Only after my daughter came home did I realize how horribly ignorant I was of how to deal with her.
While driving to work this morning and reflecting on all the things I wished someone had told me, I thought, I should write a book about how to manage when you adopt an older child. However, there are few people willing to take on an older child who doesn’t speak English. Fewer than 5% of all foreign adoptions involve older children. There wouldn’t be much of a market. I also don’t have any degrees in psychology or counseling. I cannot call myself an “expert,” in any real sense of the word.
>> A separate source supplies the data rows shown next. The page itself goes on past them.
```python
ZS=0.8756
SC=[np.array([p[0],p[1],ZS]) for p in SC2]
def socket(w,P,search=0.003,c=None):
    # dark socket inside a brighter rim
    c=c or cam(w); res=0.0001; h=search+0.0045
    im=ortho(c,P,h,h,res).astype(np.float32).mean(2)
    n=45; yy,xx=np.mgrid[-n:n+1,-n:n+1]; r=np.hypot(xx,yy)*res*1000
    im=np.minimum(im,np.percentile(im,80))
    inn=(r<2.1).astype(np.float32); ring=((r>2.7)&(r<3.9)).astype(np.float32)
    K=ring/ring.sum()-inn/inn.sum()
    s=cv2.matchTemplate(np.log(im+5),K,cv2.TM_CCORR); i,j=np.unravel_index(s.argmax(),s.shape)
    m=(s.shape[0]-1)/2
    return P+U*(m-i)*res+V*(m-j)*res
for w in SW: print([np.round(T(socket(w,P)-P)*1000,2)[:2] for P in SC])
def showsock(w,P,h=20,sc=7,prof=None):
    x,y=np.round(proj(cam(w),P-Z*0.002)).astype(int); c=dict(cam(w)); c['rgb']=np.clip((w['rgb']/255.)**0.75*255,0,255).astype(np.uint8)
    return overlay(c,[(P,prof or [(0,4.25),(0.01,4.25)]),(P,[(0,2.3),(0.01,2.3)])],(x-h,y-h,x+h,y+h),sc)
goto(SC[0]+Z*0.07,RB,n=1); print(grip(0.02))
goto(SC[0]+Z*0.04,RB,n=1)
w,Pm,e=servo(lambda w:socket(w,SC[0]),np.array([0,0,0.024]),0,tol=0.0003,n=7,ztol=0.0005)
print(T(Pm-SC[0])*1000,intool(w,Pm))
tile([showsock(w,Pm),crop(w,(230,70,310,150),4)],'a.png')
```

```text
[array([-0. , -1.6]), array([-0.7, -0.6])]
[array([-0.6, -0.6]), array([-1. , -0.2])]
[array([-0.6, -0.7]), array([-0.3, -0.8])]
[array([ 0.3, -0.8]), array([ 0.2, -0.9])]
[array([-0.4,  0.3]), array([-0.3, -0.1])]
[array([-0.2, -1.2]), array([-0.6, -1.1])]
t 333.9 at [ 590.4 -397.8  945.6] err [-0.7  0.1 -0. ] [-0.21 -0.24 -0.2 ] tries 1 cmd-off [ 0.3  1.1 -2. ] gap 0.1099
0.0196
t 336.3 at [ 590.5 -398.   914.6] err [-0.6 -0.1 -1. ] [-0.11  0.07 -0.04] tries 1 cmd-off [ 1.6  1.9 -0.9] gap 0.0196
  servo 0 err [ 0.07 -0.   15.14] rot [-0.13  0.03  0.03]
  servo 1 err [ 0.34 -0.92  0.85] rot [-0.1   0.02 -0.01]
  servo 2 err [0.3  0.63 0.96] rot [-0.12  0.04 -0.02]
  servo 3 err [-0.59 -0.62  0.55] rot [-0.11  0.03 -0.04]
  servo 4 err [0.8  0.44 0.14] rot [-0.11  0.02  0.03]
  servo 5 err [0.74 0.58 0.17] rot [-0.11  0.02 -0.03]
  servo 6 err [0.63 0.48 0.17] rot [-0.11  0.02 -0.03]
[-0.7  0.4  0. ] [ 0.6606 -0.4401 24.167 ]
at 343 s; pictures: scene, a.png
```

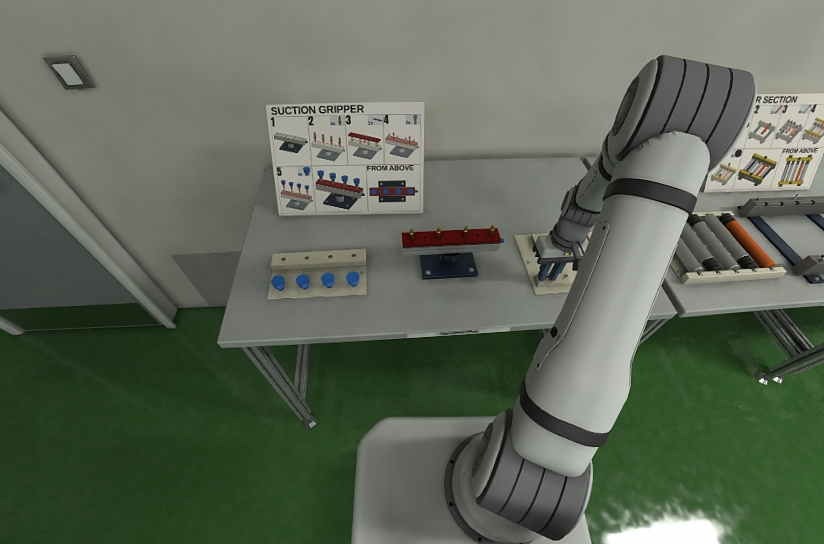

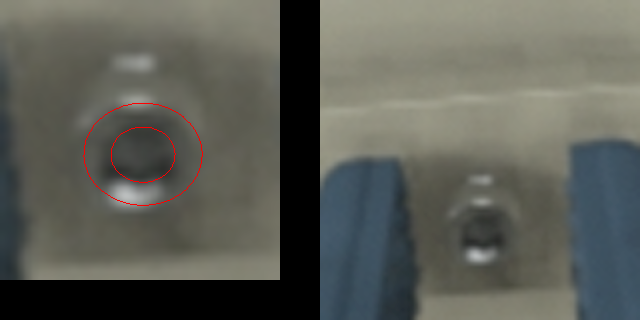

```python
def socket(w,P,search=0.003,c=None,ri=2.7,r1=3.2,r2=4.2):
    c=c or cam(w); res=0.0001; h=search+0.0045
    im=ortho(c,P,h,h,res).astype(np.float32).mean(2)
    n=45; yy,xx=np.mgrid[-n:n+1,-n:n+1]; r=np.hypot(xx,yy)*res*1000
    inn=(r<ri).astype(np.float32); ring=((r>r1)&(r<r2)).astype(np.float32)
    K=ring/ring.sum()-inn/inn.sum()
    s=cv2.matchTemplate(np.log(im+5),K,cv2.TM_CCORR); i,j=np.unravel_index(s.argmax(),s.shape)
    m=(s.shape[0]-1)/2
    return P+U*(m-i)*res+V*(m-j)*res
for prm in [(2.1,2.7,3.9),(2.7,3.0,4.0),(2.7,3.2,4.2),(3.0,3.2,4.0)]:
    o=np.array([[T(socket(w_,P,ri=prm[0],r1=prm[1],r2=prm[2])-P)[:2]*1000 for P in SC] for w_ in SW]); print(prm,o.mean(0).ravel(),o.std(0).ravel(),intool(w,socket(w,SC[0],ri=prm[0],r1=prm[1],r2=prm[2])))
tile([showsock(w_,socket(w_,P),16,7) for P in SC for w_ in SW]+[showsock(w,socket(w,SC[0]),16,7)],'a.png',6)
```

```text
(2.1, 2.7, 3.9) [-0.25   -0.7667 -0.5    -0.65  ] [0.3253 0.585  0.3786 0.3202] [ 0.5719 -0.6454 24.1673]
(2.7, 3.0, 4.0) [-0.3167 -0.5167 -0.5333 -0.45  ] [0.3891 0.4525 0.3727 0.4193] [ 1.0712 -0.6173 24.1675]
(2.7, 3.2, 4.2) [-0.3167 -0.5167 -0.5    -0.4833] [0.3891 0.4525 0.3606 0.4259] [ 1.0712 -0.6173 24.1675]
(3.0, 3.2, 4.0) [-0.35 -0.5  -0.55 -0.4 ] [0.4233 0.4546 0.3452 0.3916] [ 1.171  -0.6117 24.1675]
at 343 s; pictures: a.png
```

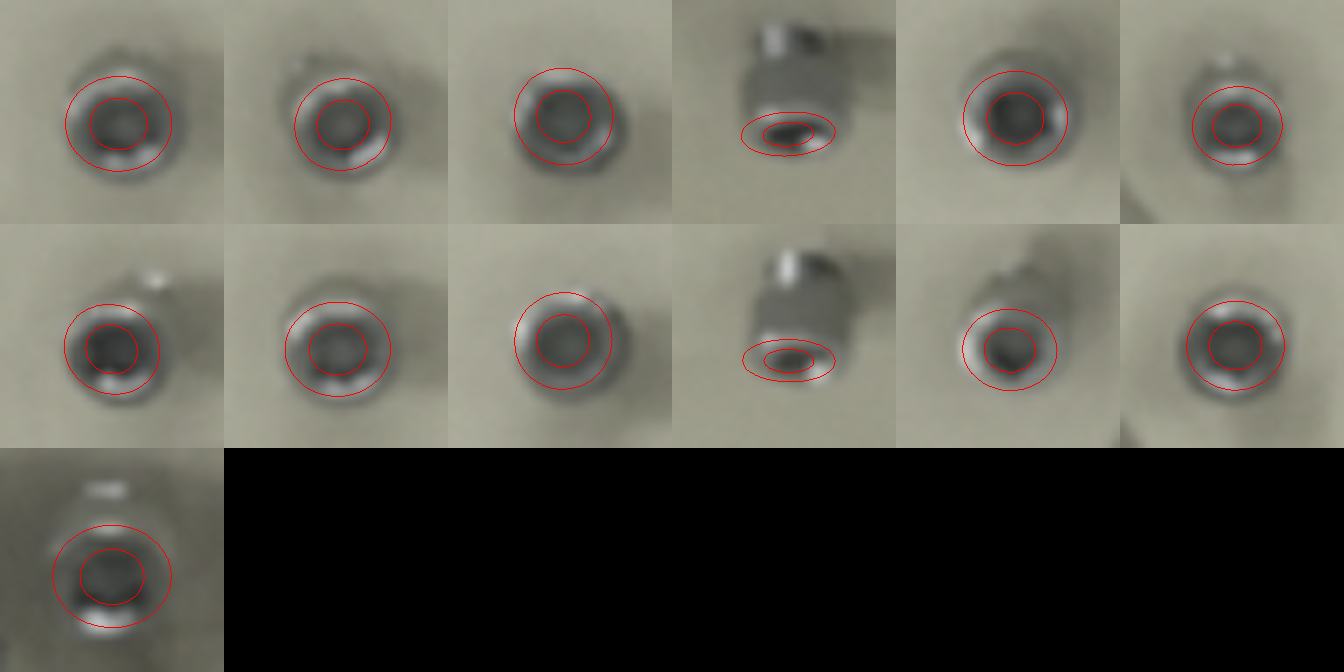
I am simply a battle-scarred veteran, after almost 4 years as a parent.
If I did write a book, some of my advice would likely be met with hostility. For instance, I’d be tempted to say “Give them LOTS of meat, so they will grow!” What if the parents are vegetarian, though? Would it have to be “Stuff them full of tofu and dairy products!”
Some people are pro vitamin, some anti vitamin. I am pro. I also give my kids fish oil, calcium, and if they can't sleep, Melatonin. I fully believe in alternative medicines. I maintain my sanity with an herbal remedy called Maca Root, which tamps down the lovely hot flashes and heart palpitations and helps me stay functional.
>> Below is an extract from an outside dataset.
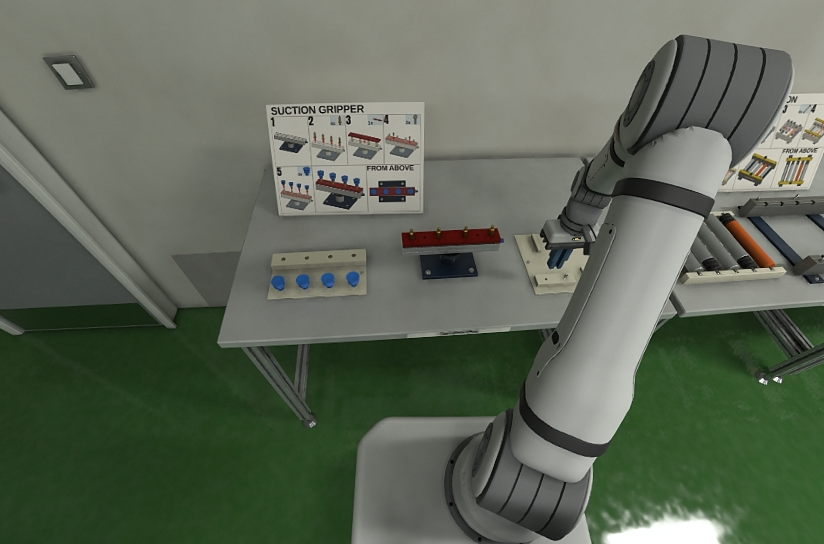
Cultural differences are always a hot topic. I would likely tick off any Russian or Kazakh people if I said things like “Young women in Russia and Kaz dress like hookers because they’re taught the only important thing in life is to find a man!” I had actually heard that from a number of different sources, people who have lived in Russia. I posted something to that effect on a forum and was taken to task by a Russian woman who thought I was horrible, wrongheaded, etc. etc. Of course, gross generalizations are always risky.
When you adopt from Russia you always fight the hygiene battle. Make SURE your kid understands it is OK to flush used toilet paper down the toilet - it won't explode! Make sure they know you expect them to bathe every day or two, and wash hands before a meal. Clean hair is a virtue, as are clean clothes. Deoderant is a necessity.
What one always has to remember is that all kids are the same and yet totally different. Parenting my son is vastly different than parenting my daughter, although they are both great kids.
I’m probably better off to just stick to articles on websites and advice on here.
IN OTHER NEWS
Michael’s ESL teacher and I had a good conversation today. She got the school to change his grades to X’s, since he’s still under ESL guidelines. It’s not fair to grade him on anything yet. Of course, he had earned an A in math and a B in Social Studies, but this will work out better, I am sure.
My aunt, I just learned, fell and broke her hip last week. She is about 80. Her daughter and granddaughter care for her at home, so she's in good hands. I pray that everyone in the Myrtle Beach branch of the family, as I think of them, can manage to care for my aunt [and my uncle who has Parkinsons] and keep their strength and their spirits high.
I am hearing horror stories of trying to find gas in the Atlanta area. My neighbor had to go to 6 different stations! My cousin couldn't find any gas in Buckhead or north Cobb County. I got to get up and get moving early in the morning..
I told Michael no cartoons tomorrow morning unless he earned TV time by completing workbook pages. He did 4 pages while I fixed supper. I only had to help him a bit.